Saturday, February 6, 2021

GET ME REWRITE: El Paso County Colorado GOP boogies its way to doomsday

 

3rd-party candidates received 21.1% of vote in 1992, 8.8% of vote in 1996, 10% in 2016;
Segregationist George Wallace received 10.7% of the vote in 1968.

Trump received 23,600 more votes than he did in 2016, a 13% increase,  Biden received 53,941 more votes than Clinton did in 2016, an increase of 50%.

Trump's share of the vote increased by 2.7 percentage points.  Biden increased Clinton's share of the vote by almost 9 percentage points.

NPR, 2/5/2021
The county, home to Colorado Springs, sits about an hour south of Denver and has long been a bastion of conservative politics, even as the state has trended blue. It's home to the evangelical organization Focus on the Family, the U.S Air Force Academy and multiple military bases. he latest controversy erupted over the upcoming meeting to select the next county chair. A tentative agenda listed a local militia group as providing security. Some Republicans feared it could intimidate attendees and Bremmer says he's worried the meeting won't be safe.
El Paso County's population has doubled, to an estimated 720,402, since the 1984 election.  This growth has served as a moderating influence, making much of a conservative bastion, and eliminating its ability to help neutralize the Democratic votes in the Denver metro area.

% of population 25 and older with bachelor's degree:
  • 38.6% - El Paso County
  • 41.0% - Colorado
  • 32.1% - U.S.

% of population 65 and older:
  • 13.2% - El Paso County
  • 13.4% - Colorado
  • 16.5% - U.S.
% of population living in poverty:
  • 10.1% - El Paso County
  • 10.9% - Colorado
  • 10.5% - U.S. (they're joking, of course)

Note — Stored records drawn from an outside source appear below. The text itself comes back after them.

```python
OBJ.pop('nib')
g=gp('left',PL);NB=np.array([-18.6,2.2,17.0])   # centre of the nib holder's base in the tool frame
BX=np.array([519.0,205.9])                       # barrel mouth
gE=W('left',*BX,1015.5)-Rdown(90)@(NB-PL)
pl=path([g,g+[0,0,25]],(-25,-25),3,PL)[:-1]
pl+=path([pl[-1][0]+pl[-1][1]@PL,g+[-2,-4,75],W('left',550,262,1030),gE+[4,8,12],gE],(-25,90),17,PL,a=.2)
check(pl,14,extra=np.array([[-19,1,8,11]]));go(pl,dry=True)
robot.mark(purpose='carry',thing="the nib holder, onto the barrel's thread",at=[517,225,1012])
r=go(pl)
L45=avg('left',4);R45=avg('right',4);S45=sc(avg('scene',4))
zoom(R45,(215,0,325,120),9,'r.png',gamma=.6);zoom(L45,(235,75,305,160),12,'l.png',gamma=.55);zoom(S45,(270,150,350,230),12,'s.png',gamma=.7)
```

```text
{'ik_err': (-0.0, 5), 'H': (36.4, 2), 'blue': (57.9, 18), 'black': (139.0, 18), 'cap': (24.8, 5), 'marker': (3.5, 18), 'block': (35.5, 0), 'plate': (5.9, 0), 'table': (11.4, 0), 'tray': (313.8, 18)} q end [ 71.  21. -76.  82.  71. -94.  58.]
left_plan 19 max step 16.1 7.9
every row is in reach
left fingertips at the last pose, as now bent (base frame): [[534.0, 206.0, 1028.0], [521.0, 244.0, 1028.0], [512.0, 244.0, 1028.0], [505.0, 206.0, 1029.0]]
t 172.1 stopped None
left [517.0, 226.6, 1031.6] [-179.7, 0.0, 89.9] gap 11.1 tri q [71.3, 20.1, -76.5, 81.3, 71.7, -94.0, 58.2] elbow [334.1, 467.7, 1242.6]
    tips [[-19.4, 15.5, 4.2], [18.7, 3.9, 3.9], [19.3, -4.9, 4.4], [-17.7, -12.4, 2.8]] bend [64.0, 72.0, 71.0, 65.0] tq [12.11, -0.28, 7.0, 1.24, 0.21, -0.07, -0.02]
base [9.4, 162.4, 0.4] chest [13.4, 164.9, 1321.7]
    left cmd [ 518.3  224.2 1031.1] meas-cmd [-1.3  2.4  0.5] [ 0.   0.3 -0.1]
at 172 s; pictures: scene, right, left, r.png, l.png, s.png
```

Add in El Paso County's diverse population (69% white, 17% Hispanic, 6.4% African-American, 3% Asian to the above mix, and you have a place where Trumpism isn't a sustainable longterm strategy for the GOP. And having a county chair who traffics in Covid hoaxes one year into the pandemic is a boogie that leads in only one direction.


Related reading:
Colorado Sun, 11/10/2020
The most noticeable difference is how Trump’s vote totals shrank in Republican-heavy counties. In El Paso — home to conservative hub Colorado Springs — Trump’s margin of victory this year sat near 11 percentage points compared to 22 percentage points four years ago. In Douglas County to the south of Denver, it went from an 18-point win to a 7-point margin. The 2020 vote suggests the days are gone when big Republican vote totals in El Paso and Douglas counties neutralized the big Democratic numbers in Denver and Boulder.